By House Minority Caucus Chair Michael Butler

No matter the occasion, political leaders in Missouri government talk endlessly about our need to create jobs in this state. Most recently we heard this when the Governor and the mayors of St. Louis and Kansas City submitted bids for Amazon’s 2nd headquarters, which promises to bring 50,000 jobs to Missouri. Typically, ‘job creation’ is used as a justification for cutting taxes, gutting regulations, or even passing laws legalizing discrimination, like the majority party did with Senate Bill 43 during last year’s legislative session. Many of my colleagues said this would create a more business friendly climate in Missouri. However, aside from SB 43 being a violation of the Fair Housing Act, its effect on the business environment remains to be seen. At the same time the Governor and the majority party in the legislature were “creating a more business friendly climate” in the Show Me State, they cut the budget of a proven job-generator, The Missouri Technology Corporation.

The Missouri Technology Corporation (MTC) is a public-private partnership created by the Legislature to promote entrepreneurship and foster the growth of new and emerging high-tech companies, and has been investing in startups all over the state since 2010. In the most recent budget passed by the legislature, funding for (MTC) was slashed by about $17 million dollars. Almost immediately following the legislative session, Governor Greitens and Missouri Republicans brought us back to Jefferson City this spring to secure special utility rates for a company to bring 500 steel mill jobs to the bootheel. The Missouri Technology Corporation on the other hand, creates more jobs each year and makes a profit, through smart investments in innovative companies involved in biomedical science, applied engineering, animal and plant science, as well as defense and homeland security.

MTC often provides early stage funding that is a catalyst for attracting additional private investments, and they receive dozens of applications from all over the state from companies requesting financing. In the last funding cycle of 2016, MTC received 38 applications from companies requesting $14 million dollars in co-investment awards. Since the MTC began awarding these funds in 2010, over $400 million dollars of additional private capital has come into Missouri. The most recent Census data from 2013 puts Missouri at number one in the nation for new business formations, and in 2016 Forbes recognized Missouri as a top ten states for startup funding. Thanks to the Missouri Technology Corporation Missouri has been bucking the entrepreneurial slump. According to the analytical website FiveThirtyEight.com, four Missouri metro areas–St.
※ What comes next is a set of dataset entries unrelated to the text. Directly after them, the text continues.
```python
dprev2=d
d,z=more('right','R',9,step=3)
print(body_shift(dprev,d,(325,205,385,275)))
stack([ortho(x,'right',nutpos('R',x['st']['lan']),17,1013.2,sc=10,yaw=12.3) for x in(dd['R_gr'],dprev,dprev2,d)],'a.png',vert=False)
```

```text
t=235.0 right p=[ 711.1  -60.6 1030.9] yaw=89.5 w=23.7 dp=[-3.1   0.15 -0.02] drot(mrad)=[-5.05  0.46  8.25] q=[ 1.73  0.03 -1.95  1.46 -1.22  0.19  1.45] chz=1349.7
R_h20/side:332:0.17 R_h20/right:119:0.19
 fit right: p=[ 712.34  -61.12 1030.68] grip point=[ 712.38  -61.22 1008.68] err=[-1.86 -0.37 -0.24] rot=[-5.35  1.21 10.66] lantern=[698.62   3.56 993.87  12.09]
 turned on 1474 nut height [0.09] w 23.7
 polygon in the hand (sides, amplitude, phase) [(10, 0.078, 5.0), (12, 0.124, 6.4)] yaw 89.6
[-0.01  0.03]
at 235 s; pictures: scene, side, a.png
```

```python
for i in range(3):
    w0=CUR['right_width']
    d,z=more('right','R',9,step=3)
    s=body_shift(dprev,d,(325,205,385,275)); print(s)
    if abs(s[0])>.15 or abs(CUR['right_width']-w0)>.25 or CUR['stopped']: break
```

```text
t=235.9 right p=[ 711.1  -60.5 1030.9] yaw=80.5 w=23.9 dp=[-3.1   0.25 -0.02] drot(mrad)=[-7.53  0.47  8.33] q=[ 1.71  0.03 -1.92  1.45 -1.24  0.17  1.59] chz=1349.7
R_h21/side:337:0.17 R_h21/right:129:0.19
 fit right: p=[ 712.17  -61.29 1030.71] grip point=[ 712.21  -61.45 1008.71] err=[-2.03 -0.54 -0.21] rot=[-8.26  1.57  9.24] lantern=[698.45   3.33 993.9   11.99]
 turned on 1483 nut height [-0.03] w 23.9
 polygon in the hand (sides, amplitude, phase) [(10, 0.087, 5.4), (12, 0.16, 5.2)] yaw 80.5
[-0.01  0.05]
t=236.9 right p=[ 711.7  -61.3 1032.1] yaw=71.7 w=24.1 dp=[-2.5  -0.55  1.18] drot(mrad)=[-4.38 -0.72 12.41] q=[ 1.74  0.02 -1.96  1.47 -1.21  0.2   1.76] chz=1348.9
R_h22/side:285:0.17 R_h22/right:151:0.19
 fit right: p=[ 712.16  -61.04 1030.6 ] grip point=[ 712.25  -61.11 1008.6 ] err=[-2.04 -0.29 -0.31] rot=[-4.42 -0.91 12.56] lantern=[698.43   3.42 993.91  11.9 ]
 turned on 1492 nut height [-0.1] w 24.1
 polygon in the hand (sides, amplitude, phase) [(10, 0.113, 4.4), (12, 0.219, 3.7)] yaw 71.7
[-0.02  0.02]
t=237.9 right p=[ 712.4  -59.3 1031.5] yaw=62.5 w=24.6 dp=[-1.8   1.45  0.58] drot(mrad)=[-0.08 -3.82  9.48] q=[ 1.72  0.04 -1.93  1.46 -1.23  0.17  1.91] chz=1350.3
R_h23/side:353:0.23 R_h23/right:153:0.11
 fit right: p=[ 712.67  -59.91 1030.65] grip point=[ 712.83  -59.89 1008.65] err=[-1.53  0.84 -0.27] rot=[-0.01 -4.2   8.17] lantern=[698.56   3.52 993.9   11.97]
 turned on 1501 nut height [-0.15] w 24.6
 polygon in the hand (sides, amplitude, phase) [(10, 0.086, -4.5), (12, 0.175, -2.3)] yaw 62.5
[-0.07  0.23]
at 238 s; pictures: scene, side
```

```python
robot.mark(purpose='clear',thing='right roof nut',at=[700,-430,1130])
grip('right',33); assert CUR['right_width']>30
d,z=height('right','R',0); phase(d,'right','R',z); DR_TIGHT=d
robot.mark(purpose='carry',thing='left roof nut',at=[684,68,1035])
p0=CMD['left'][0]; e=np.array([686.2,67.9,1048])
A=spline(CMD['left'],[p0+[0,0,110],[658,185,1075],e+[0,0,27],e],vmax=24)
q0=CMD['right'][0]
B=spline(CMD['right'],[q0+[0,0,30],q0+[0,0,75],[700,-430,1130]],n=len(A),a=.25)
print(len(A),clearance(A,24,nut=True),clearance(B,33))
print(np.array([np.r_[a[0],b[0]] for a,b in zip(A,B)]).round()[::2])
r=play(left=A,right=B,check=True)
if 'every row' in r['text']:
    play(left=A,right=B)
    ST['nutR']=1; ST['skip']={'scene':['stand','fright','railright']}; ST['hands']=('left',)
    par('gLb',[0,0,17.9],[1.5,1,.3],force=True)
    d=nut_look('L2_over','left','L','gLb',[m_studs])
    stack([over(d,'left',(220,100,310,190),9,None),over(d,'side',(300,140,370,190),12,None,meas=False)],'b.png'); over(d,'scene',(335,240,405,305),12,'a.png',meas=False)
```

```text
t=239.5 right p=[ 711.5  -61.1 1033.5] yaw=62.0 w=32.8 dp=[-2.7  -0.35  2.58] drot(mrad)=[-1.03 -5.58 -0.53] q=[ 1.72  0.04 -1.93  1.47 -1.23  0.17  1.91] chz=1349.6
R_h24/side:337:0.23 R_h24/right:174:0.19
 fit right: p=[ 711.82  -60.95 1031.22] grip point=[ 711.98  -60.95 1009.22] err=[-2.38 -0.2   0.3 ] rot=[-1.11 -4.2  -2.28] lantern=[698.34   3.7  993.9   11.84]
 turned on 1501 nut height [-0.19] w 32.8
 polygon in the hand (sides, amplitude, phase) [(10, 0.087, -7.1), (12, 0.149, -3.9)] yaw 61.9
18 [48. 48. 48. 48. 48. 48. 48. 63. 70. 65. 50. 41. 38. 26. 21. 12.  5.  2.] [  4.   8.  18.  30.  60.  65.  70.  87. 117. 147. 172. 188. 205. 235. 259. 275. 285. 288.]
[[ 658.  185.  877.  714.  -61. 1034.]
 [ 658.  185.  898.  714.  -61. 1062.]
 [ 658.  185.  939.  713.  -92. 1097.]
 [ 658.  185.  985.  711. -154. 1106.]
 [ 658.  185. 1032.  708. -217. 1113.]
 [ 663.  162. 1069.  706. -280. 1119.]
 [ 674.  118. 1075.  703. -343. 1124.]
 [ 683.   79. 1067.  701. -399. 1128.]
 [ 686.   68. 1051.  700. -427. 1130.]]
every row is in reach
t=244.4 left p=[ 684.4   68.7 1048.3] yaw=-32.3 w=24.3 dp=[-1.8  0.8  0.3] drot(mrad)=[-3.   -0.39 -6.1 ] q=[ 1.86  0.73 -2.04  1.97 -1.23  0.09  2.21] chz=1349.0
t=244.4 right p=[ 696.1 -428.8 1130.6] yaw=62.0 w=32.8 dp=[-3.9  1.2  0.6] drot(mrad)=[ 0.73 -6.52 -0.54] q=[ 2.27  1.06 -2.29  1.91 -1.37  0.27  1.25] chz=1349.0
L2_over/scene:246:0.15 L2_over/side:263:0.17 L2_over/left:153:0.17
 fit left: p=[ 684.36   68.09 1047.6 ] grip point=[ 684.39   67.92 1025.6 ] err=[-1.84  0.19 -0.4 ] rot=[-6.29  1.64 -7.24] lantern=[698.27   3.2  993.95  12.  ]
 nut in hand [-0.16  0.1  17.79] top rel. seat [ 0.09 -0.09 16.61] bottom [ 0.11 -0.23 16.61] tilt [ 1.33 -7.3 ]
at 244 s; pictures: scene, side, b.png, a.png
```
Louis, Springfield, St. Joseph and Kansas City–were in the top 20 cities with the fastest growing rate of new startups in 2014. Missouri was the only state with four metro areas in the top 20.

Slashing the funding of this vital public-private investment fund threatens the significant progress we’ve made in creating high paying jobs, especially in the tech industry. Furthermore, it provides an opening for other states to attract startups we no longer have the capital to support. The Indiana legislature recently committed to investing a billion dollars into startups over the next 10 years. It ought to be asked, if the Governor and the majority party are really prioritizing the creation and growth of small businesses, and high paying jobs? If they were, we wouldn’t see such drastic cuts in a job creating engine like the Missouri Technology Corporation. I personally would like to see these funds restored in our next budget, and I’m certain the business and startup community would agree. I also don’t want to see the energy and investment that has gone to our economic beacon in Cortex to go elsewhere. Our region and our state’s future depend on it.